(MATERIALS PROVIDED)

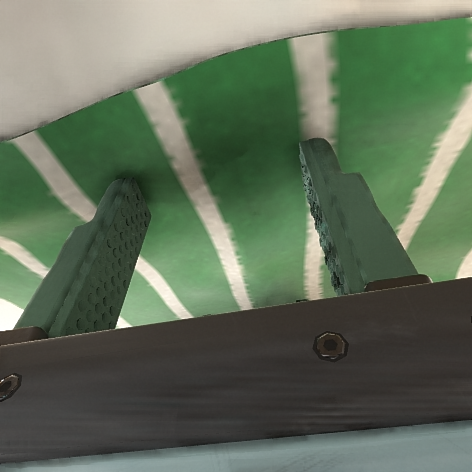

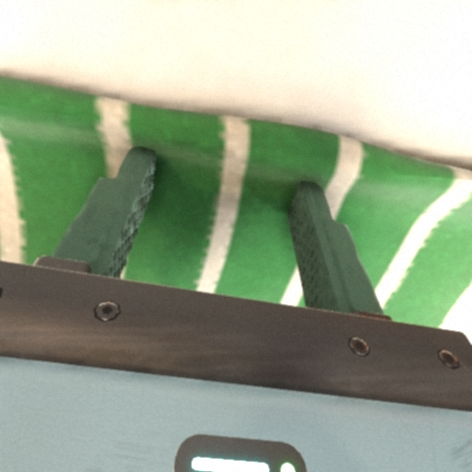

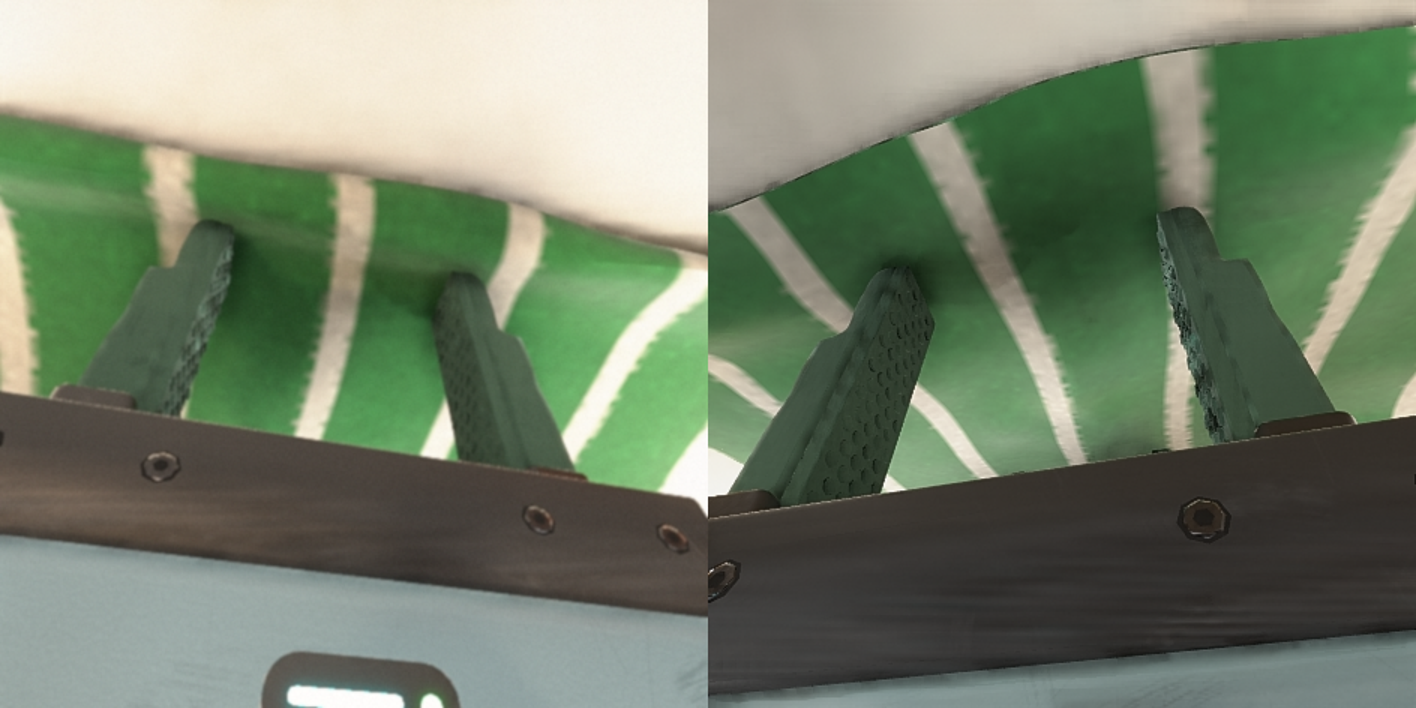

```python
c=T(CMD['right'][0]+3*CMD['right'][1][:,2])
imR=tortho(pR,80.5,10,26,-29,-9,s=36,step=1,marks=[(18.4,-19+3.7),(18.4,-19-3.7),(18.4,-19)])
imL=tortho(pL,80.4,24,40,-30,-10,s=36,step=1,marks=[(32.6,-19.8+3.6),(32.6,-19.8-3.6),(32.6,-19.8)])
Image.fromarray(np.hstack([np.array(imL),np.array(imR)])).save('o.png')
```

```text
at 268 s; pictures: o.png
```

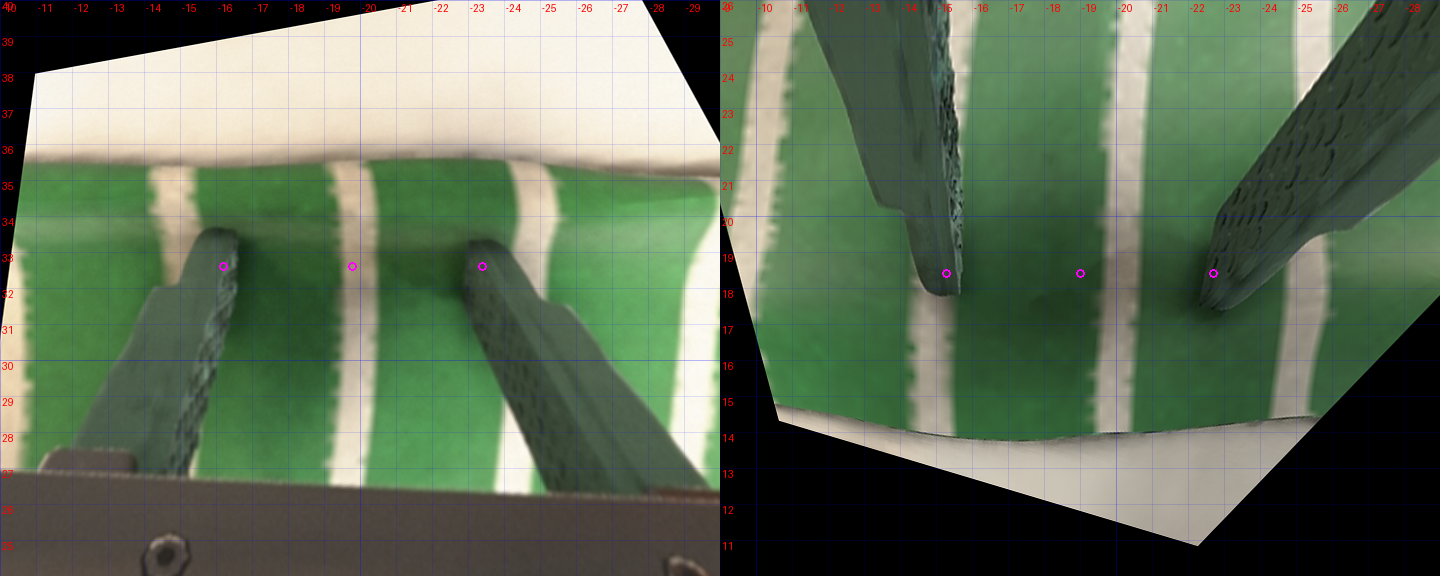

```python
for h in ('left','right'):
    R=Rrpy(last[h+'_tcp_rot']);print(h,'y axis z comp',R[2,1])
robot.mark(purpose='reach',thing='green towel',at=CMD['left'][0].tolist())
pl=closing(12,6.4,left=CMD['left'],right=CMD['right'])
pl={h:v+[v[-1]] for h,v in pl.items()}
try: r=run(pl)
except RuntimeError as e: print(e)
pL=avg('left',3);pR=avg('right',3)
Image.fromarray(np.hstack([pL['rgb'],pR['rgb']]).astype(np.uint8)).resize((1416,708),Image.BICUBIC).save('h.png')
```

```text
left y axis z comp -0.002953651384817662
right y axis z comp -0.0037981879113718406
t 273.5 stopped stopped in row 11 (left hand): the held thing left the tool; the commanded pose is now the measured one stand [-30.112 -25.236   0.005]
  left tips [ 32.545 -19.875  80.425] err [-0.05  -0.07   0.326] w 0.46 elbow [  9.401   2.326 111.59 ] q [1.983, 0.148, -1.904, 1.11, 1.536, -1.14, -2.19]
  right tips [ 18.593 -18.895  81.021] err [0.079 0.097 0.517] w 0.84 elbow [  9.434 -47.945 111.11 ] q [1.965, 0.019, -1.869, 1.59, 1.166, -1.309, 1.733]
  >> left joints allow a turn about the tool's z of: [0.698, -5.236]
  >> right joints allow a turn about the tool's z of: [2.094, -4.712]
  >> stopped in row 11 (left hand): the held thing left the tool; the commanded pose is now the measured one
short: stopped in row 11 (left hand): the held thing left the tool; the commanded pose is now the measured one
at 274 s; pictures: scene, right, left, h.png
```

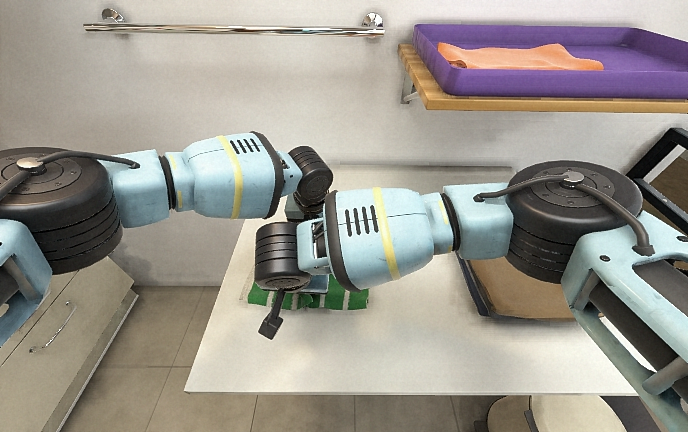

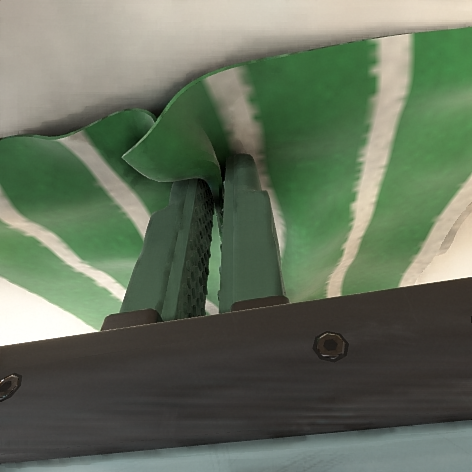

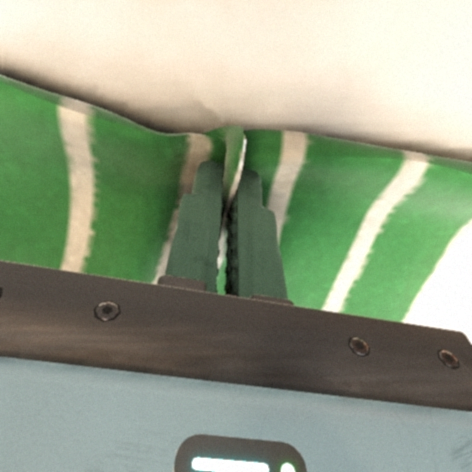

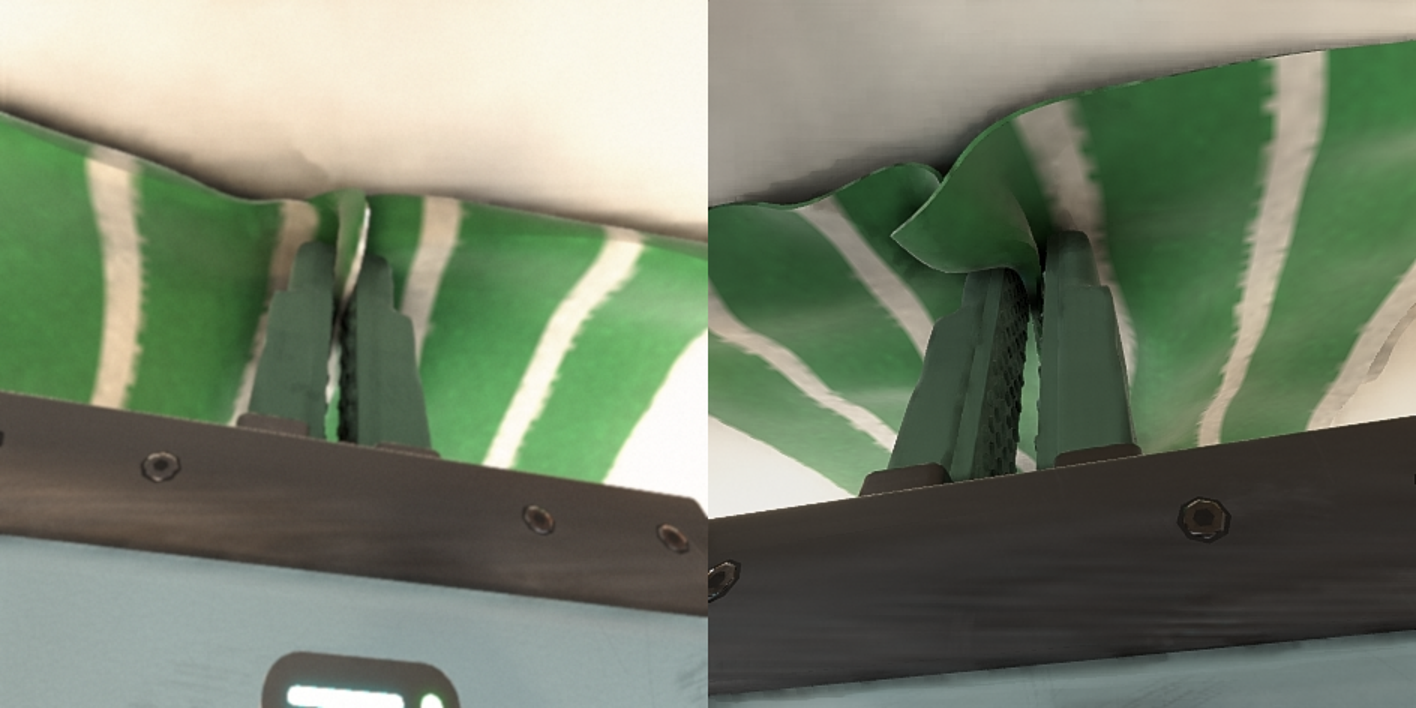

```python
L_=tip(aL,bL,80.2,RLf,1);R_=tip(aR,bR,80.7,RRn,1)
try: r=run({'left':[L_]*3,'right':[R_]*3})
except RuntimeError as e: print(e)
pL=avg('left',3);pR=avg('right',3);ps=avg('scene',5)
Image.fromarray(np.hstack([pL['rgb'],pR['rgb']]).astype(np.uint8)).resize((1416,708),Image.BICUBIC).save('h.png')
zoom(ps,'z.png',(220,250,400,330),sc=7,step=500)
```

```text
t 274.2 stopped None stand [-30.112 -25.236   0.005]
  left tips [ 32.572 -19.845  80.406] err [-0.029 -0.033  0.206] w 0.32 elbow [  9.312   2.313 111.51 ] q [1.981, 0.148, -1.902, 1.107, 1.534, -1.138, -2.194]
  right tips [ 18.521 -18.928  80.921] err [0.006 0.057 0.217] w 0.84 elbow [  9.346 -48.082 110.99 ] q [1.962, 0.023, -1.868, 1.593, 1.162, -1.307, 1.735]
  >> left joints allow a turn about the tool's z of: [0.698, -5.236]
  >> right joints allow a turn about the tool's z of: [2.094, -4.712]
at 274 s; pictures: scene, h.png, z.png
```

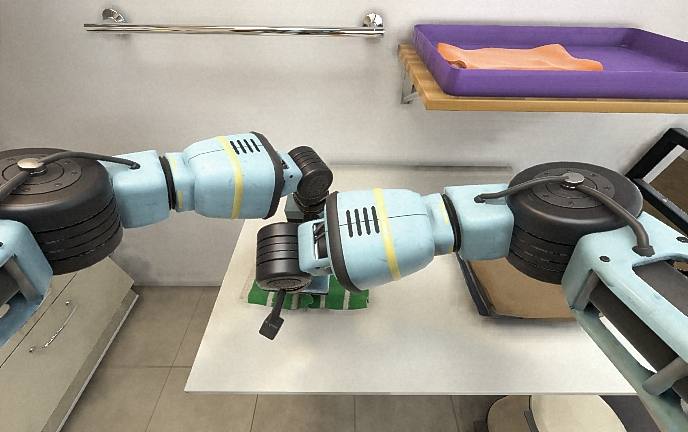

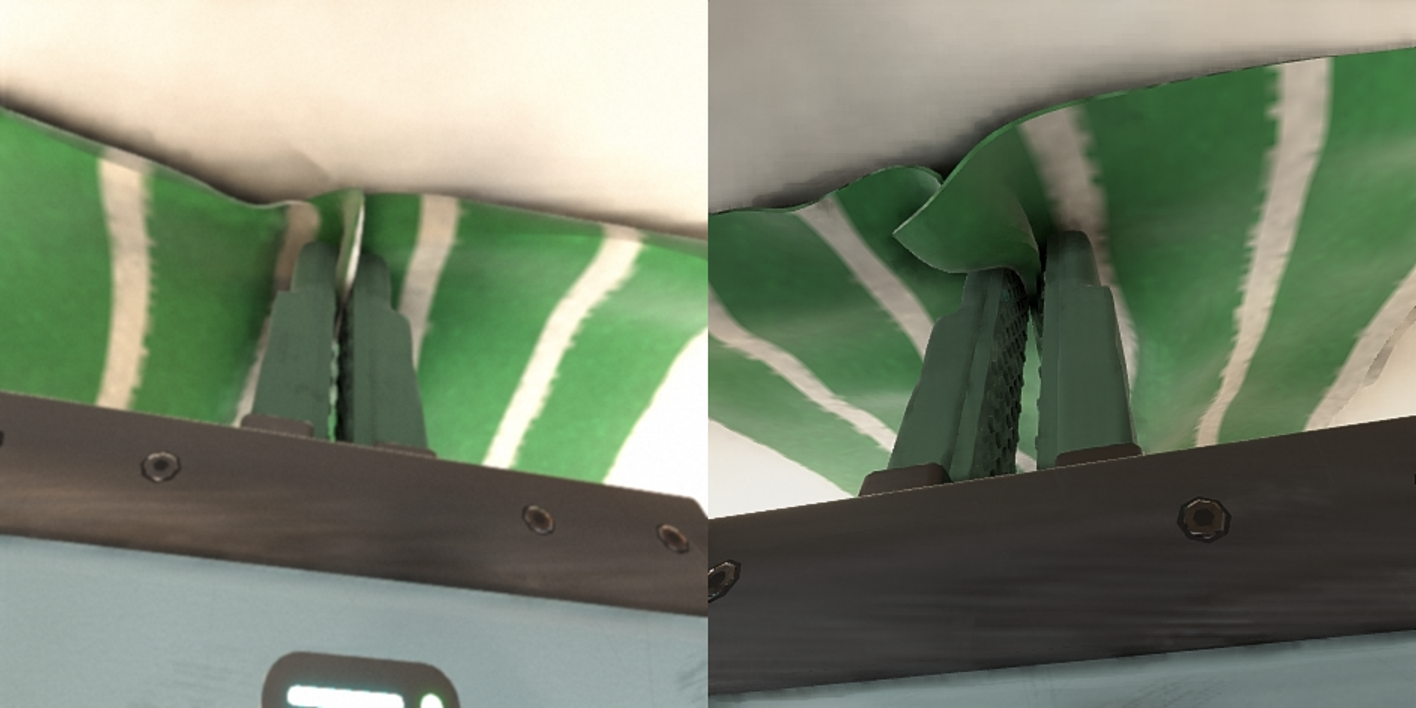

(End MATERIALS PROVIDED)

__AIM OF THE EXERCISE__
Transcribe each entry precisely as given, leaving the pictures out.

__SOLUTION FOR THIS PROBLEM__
```python
c=T(CMD['right'][0]+3*CMD['right'][1][:,2])
imR=tortho(pR,80.5,10,26,-29,-9,s=36,step=1,marks=[(18.4,-19+3.7),(18.4,-19-3.7),(18.4,-19)])
imL=tortho(pL,80.4,24,40,-30,-10,s=36,step=1,marks=[(32.6,-19.8+3.6),(32.6,-19.8-3.6),(32.6,-19.8)])
Image.fromarray(np.hstack([np.array(imL),np.array(imR)])).save('o.png')
```

```text
at 268 s; pictures: o.png
```


```python
for h in ('left','right'):
    R=Rrpy(last[h+'_tcp_rot']);print(h,'y axis z comp',R[2,1])
robot.mark(purpose='reach',thing='green towel',at=CMD['left'][0].tolist())
pl=closing(12,6.4,left=CMD['left'],right=CMD['right'])
pl={h:v+[v[-1]] for h,v in pl.items()}
try: r=run(pl)
except RuntimeError as e: print(e)
pL=avg('left',3);pR=avg('right',3)
Image.fromarray(np.hstack([pL['rgb'],pR['rgb']]).astype(np.uint8)).resize((1416,708),Image.BICUBIC).save('h.png')
```

```text
left y axis z comp -0.002953651384817662
right y axis z comp -0.0037981879113718406
t 273.5 stopped stopped in row 11 (left hand): the held thing left the tool; the commanded pose is now the measured one stand [-30.112 -25.236   0.005]
  left tips [ 32.545 -19.875  80.425] err [-0.05  -0.07   0.326] w 0.46 elbow [  9.401   2.326 111.59 ] q [1.983, 0.148, -1.904, 1.11, 1.536, -1.14, -2.19]
  right tips [ 18.593 -18.895  81.021] err [0.079 0.097 0.517] w 0.84 elbow [  9.434 -47.945 111.11 ] q [1.965, 0.019, -1.869, 1.59, 1.166, -1.309, 1.733]
  >> left joints allow a turn about the tool's z of: [0.698, -5.236]
  >> right joints allow a turn about the tool's z of: [2.094, -4.712]
  >> stopped in row 11 (left hand): the held thing left the tool; the commanded pose is now the measured one
short: stopped in row 11 (left hand): the held thing left the tool; the commanded pose is now the measured one
at 274 s; pictures: scene, right, left, h.png
```





```python
L_=tip(aL,bL,80.2,RLf,1);R_=tip(aR,bR,80.7,RRn,1)
try: r=run({'left':[L_]*3,'right':[R_]*3})
except RuntimeError as e: print(e)
pL=avg('left',3);pR=avg('right',3);ps=avg('scene',5)
Image.fromarray(np.hstack([pL['rgb'],pR['rgb']]).astype(np.uint8)).resize((1416,708),Image.BICUBIC).save('h.png')
zoom(ps,'z.png',(220,250,400,330),sc=7,step=500)
```

```text
t 274.2 stopped None stand [-30.112 -25.236   0.005]
  left tips [ 32.572 -19.845  80.406] err [-0.029 -0.033  0.206] w 0.32 elbow [  9.312   2.313 111.51 ] q [1.981, 0.148, -1.902, 1.107, 1.534, -1.138, -2.194]
  right tips [ 18.521 -18.928  80.921] err [0.006 0.057 0.217] w 0.84 elbow [  9.346 -48.082 110.99 ] q [1.962, 0.023, -1.868, 1.593, 1.162, -1.307, 1.735]
  >> left joints allow a turn about the tool's z of: [0.698, -5.236]
  >> right joints allow a turn about the tool's z of: [2.094, -4.712]
at 274 s; pictures: scene, h.png, z.png
```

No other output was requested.